Работа по формированию отряда закипела у нас полным ходом. В., лично знавший генерала Шварца, неизменно встречал у него полное содействие во всех своих начинаниях, как в вопросах комплектования отряда личным составом, так и в снабжении его материальной частью и денежными средствами.
Самым трудным делом было разрешение вопроса о помещении. Нас все время торопили с очищением данного нам временно дома, а другого все не подыскивалось, несмотря на то, что несколько расторопных офицеров отряда рыскали с утра до ночи по городу и стучались во всевозможные учреждения, ведающие реквизиционными вопросами и расквартированием войск.
Наконец, в один прекрасный день один из наших посланцев явился с радостным известием, что помещение найдено, свободно и в любой момент может быть нами занято.
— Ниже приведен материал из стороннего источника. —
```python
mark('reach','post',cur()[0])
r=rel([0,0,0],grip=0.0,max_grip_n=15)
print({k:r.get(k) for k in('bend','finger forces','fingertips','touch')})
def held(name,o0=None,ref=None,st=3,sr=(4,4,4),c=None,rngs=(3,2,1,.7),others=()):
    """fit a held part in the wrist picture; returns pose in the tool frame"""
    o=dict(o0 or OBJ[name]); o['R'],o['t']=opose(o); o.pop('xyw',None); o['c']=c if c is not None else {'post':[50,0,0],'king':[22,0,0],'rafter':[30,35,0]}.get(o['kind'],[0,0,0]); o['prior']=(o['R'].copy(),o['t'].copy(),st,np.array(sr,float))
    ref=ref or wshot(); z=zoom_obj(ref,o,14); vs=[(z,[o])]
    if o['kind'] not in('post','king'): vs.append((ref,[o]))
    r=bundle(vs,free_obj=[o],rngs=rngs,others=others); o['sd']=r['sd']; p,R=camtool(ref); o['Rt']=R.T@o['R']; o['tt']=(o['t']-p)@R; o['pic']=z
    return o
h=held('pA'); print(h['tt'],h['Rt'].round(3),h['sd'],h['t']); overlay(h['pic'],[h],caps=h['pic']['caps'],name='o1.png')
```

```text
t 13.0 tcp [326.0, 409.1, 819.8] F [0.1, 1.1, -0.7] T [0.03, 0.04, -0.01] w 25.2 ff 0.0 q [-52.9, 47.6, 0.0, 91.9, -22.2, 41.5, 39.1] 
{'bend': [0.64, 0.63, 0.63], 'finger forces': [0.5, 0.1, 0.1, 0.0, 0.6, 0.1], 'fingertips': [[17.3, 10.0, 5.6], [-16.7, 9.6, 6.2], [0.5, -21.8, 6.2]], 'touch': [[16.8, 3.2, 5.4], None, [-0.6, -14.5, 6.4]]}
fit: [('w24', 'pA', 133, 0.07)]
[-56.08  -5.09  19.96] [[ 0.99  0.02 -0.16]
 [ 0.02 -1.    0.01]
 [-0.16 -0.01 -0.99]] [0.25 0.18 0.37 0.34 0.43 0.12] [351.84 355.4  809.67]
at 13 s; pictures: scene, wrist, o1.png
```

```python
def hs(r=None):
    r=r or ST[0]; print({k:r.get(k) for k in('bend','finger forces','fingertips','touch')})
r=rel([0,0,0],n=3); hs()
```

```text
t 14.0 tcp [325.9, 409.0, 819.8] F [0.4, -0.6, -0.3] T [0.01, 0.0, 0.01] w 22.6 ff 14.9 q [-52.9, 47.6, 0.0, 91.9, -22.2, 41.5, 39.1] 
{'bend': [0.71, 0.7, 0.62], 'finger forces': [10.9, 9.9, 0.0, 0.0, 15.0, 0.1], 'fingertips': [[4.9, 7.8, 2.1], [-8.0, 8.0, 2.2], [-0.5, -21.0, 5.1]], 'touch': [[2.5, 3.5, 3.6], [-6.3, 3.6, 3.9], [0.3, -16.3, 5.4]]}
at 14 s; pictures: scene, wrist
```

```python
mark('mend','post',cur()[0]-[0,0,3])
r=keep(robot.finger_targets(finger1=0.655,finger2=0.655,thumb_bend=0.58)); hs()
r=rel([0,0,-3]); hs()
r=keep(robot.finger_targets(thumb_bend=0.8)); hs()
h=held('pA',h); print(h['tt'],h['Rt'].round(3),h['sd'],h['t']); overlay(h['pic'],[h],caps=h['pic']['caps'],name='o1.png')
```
Приисканное им помещение оказалось… «семейными» банями Макаревича, занимавшими целое двух- или даже трехэтажное здание, почему-то в то время бездействовавшими. Осмотрев этот дом, мы, после недолгих колебаний, санкционировали переход отряда в это оригинальное для воинской части помещение.
Они имели даже два крупных преимущества: находились внизу, у самого порта, и, заняв их, мы могли быть спокойными, что нас там никто не потревожит и на них не позарится ни одна, даже самая захудалая, французская часть.
В нижнем этаже, где некогда помещались раздевалки и общие бани, разместился отряд. Этажом выше, в отдельных кабинах уже чисто «семейного» отделения бань, разместилось начальство и хозяйственная часть флотилии. В этих «семейных» номерах все стены были расписаны масляными красками каким-то доморощенным художником, причем темы этой росписи были более чем фривольные. Лейтмотивом, конечно, была голая женщина с такими пышными и закругленными формами, что можно было подумать, что изображавший их художник полагал, что главным инструментом живописца является не столько кисть, сколько циркуль.
Зато в этих кабинках было одно незаменимое удобство: высокие мраморные ванны заменили нам столы. Поверх ванн клялись гладко соструганные доски – и стол был готов. Правда, некуда было просунуть ноги, и писать приходилось боком, но это было уже полбеды.
Работа в банях Макаревича пошла уже без всякой помехи. В порту спешно ремонтировались быстроходные катера и иные плавучие средства для нашей флотилии, и первый отряд ее готовился не сегодня-завтра идти в Днепр, как в Одессе вдруг грянул гром среди ясного неба.
В один прескверный вечер по городу с быстротой пантофельной почты[133] разнесся слух – «союзники уходят». Начальник отряда немедленно отправился в штаб генерала Шварца и, вернувшись оттуда привез подтверждение этого сенсационного известия и приказание нашему отряду – выслать к Очакову наши боеспособные суда, чтобы поддержать правый фланг греков, разбитых большевиками и в беспорядке отходивших к Одессе. Начальник одного из сформированных уже отрядов нашей флотилии, лихой старший лейтенант Х., на рассвете следующего дня вышел по назначению. Самому отряду приказано было готовиться оставить Одессу, причем французы на эвакуацию давали нам всего три дня сроку.
Одесса сразу стала походить на потревоженный муравейник. Заметались в панике буржуи, запасаясь валютой, паспортами и разрешениями на выезд на том или другом пароходе. Бесконечной вереницей потянулись по городу к порту великолепно экипированные французские войска, и погружались на огромные транспорты, которые один за другим покидали порт, уступая место приходившим им на смену новым гигантам. Подняли вновь головы Мишки-Япончики, и по ночам вновь загремели выстрелы. Уже на второй день по объявлении эвакуации офицерам стало уже небезопасно показываться на улицах даже в центре города. В центральных частях города, то тут, то там, в особенности по вечерам, стали появляться кучки весьма подозрительных фигур в отрепьях и кепках, что-то живо между собой обсуждавших, но неизменно смолкавших при проходе мимо них офицера, которых они провожали злобным взглядом, лучше всяких слов говорившим о клокотавших в их груди чувствах к этим «врагам народа» и «золотопогонникам».